Open Seher-789 opened 3 weeks ago

Seher-789 commented 3 weeks ago

i have trained my robot many time but robot is moving in circle while evolution and i changed the seed from 0 to 42 but no result even change the lr from 1e-3 to 1e-4 and policy noise but no result please suggest me some solution Screenshot from 2024-10-31 23-38-19

reiniscimurs commented 3 weeks ago

Hi,

Please use the submission template when submitting the issue. This gives me the necessary information to start figuring out what the issue is.

How many epochs did you try training with each seed?

Seher-789 commented 3 weeks ago

Hi, Thank you for response i trained for 75 but the reward was negative.

reiniscimurs commented 3 weeks ago

Again, please provide full information as in the template.

75 epochs for each seed? Seems excessive. If it does not converge at such time for any seed there is either some change or mistake in the implementation. Here, the template information is needed.

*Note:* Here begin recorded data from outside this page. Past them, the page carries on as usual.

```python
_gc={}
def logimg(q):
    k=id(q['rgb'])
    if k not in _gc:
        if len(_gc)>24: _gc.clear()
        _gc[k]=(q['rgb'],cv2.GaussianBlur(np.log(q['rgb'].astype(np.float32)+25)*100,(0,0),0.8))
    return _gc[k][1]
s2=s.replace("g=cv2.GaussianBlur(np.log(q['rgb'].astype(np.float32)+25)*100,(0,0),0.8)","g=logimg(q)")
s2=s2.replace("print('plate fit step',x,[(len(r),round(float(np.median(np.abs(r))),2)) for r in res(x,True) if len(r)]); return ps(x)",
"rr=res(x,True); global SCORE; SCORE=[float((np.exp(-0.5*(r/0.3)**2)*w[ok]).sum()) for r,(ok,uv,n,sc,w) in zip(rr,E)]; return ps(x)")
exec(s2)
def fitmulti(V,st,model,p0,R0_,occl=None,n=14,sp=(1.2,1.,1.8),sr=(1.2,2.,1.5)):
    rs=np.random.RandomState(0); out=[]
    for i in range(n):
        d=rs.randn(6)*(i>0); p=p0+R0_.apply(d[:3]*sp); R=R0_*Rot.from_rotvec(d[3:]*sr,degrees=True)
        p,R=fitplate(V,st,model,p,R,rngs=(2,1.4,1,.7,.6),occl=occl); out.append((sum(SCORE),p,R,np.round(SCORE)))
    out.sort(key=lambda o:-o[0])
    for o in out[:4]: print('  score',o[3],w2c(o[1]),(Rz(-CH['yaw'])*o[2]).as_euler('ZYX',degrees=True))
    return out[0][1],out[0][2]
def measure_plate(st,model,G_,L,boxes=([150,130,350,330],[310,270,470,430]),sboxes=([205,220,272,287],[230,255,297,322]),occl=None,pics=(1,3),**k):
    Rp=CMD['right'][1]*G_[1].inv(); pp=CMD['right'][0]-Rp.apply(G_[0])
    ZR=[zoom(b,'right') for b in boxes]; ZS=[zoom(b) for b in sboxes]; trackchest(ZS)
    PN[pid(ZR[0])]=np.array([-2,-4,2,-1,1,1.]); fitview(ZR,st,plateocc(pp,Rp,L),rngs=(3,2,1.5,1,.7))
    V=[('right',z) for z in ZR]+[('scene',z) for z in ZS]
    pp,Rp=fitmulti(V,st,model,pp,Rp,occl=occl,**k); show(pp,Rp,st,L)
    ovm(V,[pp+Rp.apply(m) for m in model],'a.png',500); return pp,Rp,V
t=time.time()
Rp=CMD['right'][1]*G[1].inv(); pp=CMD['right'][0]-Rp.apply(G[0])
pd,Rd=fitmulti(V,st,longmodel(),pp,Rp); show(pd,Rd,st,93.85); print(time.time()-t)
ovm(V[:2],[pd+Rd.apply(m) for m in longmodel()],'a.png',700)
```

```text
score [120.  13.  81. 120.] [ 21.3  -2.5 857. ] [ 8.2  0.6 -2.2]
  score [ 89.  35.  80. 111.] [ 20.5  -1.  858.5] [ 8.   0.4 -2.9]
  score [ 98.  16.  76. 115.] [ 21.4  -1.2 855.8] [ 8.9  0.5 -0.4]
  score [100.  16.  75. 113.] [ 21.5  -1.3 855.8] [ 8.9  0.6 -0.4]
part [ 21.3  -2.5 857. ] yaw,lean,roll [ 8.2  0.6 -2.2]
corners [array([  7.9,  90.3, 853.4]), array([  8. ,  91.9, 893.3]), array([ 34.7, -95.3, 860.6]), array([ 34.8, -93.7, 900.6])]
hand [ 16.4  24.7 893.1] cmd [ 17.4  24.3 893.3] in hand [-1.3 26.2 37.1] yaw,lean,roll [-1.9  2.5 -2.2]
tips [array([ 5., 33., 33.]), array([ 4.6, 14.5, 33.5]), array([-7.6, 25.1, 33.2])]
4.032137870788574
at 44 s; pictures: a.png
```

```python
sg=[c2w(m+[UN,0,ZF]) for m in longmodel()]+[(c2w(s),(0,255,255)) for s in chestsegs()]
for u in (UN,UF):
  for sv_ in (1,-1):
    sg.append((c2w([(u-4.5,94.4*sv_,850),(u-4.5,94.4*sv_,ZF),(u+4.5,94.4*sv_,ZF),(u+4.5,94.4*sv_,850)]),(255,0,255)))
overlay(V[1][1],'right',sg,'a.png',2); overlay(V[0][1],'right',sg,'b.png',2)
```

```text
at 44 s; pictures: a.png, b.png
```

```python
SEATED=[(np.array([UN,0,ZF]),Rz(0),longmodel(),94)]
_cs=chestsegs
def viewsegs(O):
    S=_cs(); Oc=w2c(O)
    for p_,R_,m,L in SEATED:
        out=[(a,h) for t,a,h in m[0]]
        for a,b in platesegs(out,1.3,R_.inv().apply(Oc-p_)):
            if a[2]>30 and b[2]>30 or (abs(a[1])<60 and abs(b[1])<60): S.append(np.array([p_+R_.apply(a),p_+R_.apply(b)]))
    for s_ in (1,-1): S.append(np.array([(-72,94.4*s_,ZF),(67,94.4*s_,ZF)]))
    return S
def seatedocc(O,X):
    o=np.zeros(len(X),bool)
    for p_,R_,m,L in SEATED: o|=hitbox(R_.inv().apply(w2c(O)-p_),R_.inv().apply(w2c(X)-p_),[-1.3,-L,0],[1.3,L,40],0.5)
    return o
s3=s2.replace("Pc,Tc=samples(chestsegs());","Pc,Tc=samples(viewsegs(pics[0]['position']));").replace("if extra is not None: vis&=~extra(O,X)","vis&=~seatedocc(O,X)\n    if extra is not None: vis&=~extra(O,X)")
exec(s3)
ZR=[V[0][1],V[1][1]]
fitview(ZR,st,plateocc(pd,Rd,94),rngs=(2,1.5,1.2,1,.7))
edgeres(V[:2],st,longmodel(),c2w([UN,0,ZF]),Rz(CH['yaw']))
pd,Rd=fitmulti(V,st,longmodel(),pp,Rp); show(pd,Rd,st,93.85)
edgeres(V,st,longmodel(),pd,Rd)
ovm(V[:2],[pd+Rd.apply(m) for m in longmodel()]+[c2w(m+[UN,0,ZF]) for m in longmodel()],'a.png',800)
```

Seher-789 commented 2 weeks ago

thank you for response , No i have trained the robot 75 epochs for seed 2 and seed 0 but the rewards were negative and i have trained with all the other seed values for ten epochs but the rewards were negative after the validating start the robot starts to move in circle

reiniscimurs commented 2 weeks ago

One last time, provide the information as set in the issue template. It is always very difficult to answer questions without knowing the full information.

TD3 can be a bit iffy with training and could also not converge but if no changes were made to the code I would expect it to work with at least some random seed. 10 epochs might still not be enough though to evaluate the performance. But if longer training does not help, you could try to use different learning rates.